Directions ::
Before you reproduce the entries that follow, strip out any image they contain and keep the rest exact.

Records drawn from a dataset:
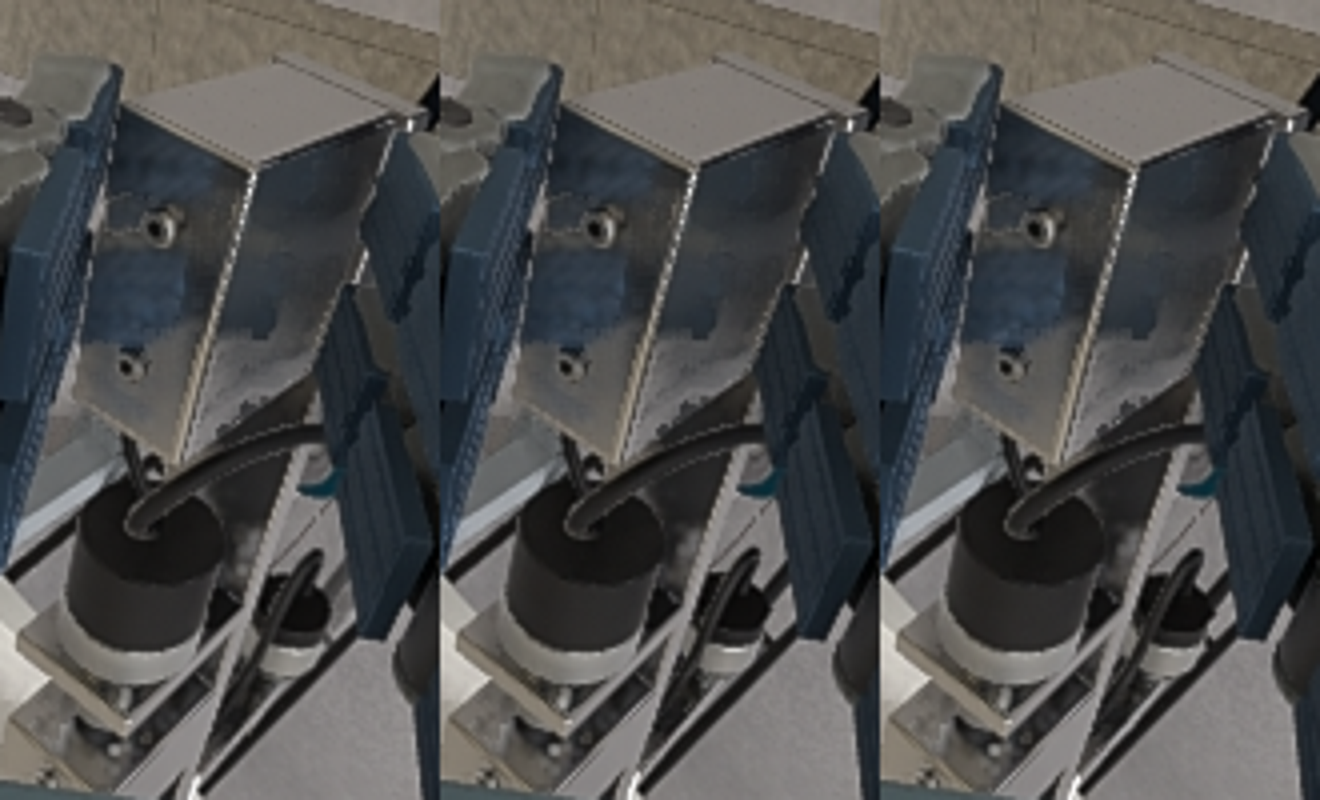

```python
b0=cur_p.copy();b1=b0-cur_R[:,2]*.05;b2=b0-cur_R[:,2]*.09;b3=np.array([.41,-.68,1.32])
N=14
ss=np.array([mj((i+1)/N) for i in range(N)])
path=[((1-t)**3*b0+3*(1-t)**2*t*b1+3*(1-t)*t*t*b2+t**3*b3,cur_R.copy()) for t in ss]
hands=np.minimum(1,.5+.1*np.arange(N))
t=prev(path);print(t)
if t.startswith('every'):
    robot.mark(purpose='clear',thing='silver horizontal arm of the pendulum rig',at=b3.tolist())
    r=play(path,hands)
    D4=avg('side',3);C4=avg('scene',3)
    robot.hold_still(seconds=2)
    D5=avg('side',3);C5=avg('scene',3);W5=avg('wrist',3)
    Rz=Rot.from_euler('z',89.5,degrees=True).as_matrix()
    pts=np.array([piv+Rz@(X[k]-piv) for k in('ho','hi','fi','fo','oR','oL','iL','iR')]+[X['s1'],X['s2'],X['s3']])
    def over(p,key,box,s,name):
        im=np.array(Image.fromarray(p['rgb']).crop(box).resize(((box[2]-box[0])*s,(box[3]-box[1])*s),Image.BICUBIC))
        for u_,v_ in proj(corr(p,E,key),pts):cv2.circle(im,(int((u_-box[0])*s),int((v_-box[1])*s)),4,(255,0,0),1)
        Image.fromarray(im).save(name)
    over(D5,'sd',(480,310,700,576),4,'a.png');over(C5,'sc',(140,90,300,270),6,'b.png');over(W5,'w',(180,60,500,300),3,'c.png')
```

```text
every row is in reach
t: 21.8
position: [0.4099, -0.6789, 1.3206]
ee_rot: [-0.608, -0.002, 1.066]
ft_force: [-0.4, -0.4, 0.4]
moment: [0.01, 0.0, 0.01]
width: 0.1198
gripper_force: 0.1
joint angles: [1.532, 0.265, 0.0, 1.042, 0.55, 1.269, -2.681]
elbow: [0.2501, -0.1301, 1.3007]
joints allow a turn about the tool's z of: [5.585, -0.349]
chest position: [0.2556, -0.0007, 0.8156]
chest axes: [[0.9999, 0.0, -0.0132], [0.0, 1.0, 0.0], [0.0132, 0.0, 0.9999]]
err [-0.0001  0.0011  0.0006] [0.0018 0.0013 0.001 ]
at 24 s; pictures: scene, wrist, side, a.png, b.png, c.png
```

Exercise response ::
```python
b0=cur_p.copy();b1=b0-cur_R[:,2]*.05;b2=b0-cur_R[:,2]*.09;b3=np.array([.41,-.68,1.32])
N=14
ss=np.array([mj((i+1)/N) for i in range(N)])
path=[((1-t)**3*b0+3*(1-t)**2*t*b1+3*(1-t)*t*t*b2+t**3*b3,cur_R.copy()) for t in ss]
hands=np.minimum(1,.5+.1*np.arange(N))
t=prev(path);print(t)
if t.startswith('every'):
    robot.mark(purpose='clear',thing='silver horizontal arm of the pendulum rig',at=b3.tolist())
    r=play(path,hands)
    D4=avg('side',3);C4=avg('scene',3)
    robot.hold_still(seconds=2)
    D5=avg('side',3);C5=avg('scene',3);W5=avg('wrist',3)
    Rz=Rot.from_euler('z',89.5,degrees=True).as_matrix()
    pts=np.array([piv+Rz@(X[k]-piv) for k in('ho','hi','fi','fo','oR','oL','iL','iR')]+[X['s1'],X['s2'],X['s3']])
    def over(p,key,box,s,name):
        im=np.array(Image.fromarray(p['rgb']).crop(box).resize(((box[2]-box[0])*s,(box[3]-box[1])*s),Image.BICUBIC))
        for u_,v_ in proj(corr(p,E,key),pts):cv2.circle(im,(int((u_-box[0])*s),int((v_-box[1])*s)),4,(255,0,0),1)
        Image.fromarray(im).save(name)
    over(D5,'sd',(480,310,700,576),4,'a.png');over(C5,'sc',(140,90,300,270),6,'b.png');over(W5,'w',(180,60,500,300),3,'c.png')
```

```text
every row is in reach
t: 21.8
position: [0.4099, -0.6789, 1.3206]
ee_rot: [-0.608, -0.002, 1.066]
ft_force: [-0.4, -0.4, 0.4]
moment: [0.01, 0.0, 0.01]
width: 0.1198
gripper_force: 0.1
joint angles: [1.532, 0.265, 0.0, 1.042, 0.55, 1.269, -2.681]
elbow: [0.2501, -0.1301, 1.3007]
joints allow a turn about the tool's z of: [5.585, -0.349]
chest position: [0.2556, -0.0007, 0.8156]
chest axes: [[0.9999, 0.0, -0.0132], [0.0, 1.0, 0.0], [0.0132, 0.0, 0.9999]]
err [-0.0001  0.0011  0.0006] [0.0018 0.0013 0.001 ]
at 24 s; pictures: scene, wrist, side, a.png, b.png, c.png
```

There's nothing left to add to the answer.